Mary’s irreality -showed up almost immediately. As the judge in his red coat entered in slow and measured steps, the bewigged barristers and court officials bowed deeply, and the many police officers spread throughout the court stood stiffly to attention, Mary could hardly contain her pleasure at the spectacle. Norma, however, her whole body expressing bewilderment, turned round to her parents, her face reflecting the mixture of nervous smile and incipient tears that would become as familiar to the spectators as her mother’s shake of her head and gentle movement of her hand which propelled the child back to face the court.

Norma, too, was a pretty girl, her hair also dark brown and as shiny as Mary’s. Every day’ both of them wore immaculately clean and ironed cotton dresses, white socks and polished shoes. Taller and physically more developed, Norma had a round face that looked perpetually puzzled and large soft brown eyes. One felt worried about Norma almost all the time, sorry for her often visible distress and concerned for her obviously caring parents and numerous relatives who, sitting behind her, attended every session, stroking and petting the desperate child on the many times she burst into tears. Her ten brothers and sisters, ranging in age from her handicapped sixteen-year-old brother down to a baby in arms, waited outside the court every day of the trial, waving to her enthusiastically whenever the door opened.

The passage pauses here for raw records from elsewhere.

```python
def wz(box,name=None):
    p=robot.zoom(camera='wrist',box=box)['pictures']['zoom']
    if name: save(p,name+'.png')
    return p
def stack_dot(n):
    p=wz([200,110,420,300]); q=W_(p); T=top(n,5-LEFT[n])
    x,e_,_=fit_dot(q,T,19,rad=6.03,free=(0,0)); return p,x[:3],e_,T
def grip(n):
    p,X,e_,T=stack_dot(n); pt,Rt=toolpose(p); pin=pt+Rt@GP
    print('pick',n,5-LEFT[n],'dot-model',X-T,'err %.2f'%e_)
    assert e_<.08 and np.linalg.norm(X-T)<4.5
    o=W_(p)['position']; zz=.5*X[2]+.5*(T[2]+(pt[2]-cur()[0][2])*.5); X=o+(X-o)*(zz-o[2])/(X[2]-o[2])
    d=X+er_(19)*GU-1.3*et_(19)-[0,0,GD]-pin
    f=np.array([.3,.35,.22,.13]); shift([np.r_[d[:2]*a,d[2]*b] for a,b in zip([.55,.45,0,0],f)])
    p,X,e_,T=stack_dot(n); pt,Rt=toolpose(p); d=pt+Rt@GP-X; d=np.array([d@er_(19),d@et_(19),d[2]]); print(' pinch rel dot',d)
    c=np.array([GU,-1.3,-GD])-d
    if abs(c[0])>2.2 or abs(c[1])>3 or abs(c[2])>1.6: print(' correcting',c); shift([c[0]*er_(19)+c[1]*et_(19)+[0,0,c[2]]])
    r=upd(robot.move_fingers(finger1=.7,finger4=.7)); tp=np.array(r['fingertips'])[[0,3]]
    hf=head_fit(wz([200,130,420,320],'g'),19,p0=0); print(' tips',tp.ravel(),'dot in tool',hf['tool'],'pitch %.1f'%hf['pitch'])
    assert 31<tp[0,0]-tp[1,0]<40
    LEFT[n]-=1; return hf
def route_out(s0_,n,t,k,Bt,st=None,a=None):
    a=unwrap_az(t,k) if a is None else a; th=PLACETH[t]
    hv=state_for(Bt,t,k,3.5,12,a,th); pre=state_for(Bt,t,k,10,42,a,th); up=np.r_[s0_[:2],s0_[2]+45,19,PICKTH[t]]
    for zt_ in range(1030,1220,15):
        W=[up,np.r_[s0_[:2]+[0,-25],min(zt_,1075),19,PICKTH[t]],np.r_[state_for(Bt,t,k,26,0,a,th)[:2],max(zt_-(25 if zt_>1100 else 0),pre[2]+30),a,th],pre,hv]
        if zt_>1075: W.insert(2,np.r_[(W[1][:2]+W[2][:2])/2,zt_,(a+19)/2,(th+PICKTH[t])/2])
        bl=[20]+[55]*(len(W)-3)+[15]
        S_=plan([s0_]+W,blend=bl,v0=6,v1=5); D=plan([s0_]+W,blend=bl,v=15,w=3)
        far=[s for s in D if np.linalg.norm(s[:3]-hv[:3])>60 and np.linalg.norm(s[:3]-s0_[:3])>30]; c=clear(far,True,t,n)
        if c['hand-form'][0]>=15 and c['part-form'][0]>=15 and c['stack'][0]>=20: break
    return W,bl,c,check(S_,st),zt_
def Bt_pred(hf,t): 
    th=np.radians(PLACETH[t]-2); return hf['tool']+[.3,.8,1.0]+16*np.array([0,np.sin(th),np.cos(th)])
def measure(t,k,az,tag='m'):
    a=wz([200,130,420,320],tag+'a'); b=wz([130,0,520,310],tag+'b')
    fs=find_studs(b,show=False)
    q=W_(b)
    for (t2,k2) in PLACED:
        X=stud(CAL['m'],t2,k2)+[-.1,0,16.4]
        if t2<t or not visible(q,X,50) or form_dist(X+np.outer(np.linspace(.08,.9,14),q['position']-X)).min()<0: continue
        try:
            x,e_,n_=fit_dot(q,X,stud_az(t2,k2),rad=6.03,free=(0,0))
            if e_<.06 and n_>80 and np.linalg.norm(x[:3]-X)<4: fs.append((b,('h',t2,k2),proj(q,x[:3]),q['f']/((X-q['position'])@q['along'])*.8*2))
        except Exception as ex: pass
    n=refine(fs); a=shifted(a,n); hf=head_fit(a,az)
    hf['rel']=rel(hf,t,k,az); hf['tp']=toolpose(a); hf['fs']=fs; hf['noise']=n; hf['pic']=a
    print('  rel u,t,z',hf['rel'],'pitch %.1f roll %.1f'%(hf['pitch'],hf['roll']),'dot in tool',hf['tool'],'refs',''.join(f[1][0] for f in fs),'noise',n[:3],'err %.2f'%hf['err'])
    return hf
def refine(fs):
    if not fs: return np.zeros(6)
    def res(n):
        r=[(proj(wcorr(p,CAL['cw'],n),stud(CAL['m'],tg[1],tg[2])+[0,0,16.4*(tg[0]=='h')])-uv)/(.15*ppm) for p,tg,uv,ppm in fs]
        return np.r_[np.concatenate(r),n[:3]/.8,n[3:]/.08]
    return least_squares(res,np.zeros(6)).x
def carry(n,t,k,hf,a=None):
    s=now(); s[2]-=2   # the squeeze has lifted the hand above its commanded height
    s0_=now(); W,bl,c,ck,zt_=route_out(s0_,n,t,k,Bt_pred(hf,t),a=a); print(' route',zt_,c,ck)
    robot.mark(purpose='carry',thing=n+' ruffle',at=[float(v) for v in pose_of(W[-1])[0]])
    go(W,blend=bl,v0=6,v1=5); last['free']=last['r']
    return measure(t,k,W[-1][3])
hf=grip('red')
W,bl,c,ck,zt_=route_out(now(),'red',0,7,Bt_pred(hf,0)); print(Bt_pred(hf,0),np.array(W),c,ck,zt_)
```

And at every recess they rushed in and down the steps to what Mary, years later, would describe to me as ‘the dungeon’, the arched vault in the basement of the court building where, until the fifth day, when the judge ordered the girls to be kept in separate rooms, the two groups huddled at opposite corners of the huge chamber during breaks in the proceedings. There was love and determined gaiety around Norma from the beginning to the end of the trial. And nobody in court could have thought for a single moment that anyone in her family believed that little girl capable of murder.

Mary, much smaller, with her heart-shaped face and those remarkable bright-blue eyes, was not alone either, though the members of her extended family who attended appeared unable to hide their anxiety and distress. Her grandmother Mrs. McC. ” Betty’s thin, fine boned mother, was there every day, with a white, tired face, straight backed and silent. And her aunts, Betty’s sisters Cath and Isa, and Billy’s sister, Audrey, came, and so did Audrey’s husband, Peter, and Cath’s husband, Jack; all of them respectable and quiet, avoiding contact with anyone around and, during the breaks, directing (what one Newcastle policewoman described to me as) ‘forced-like cheer’ and ‘desperate affection’ towards Mary.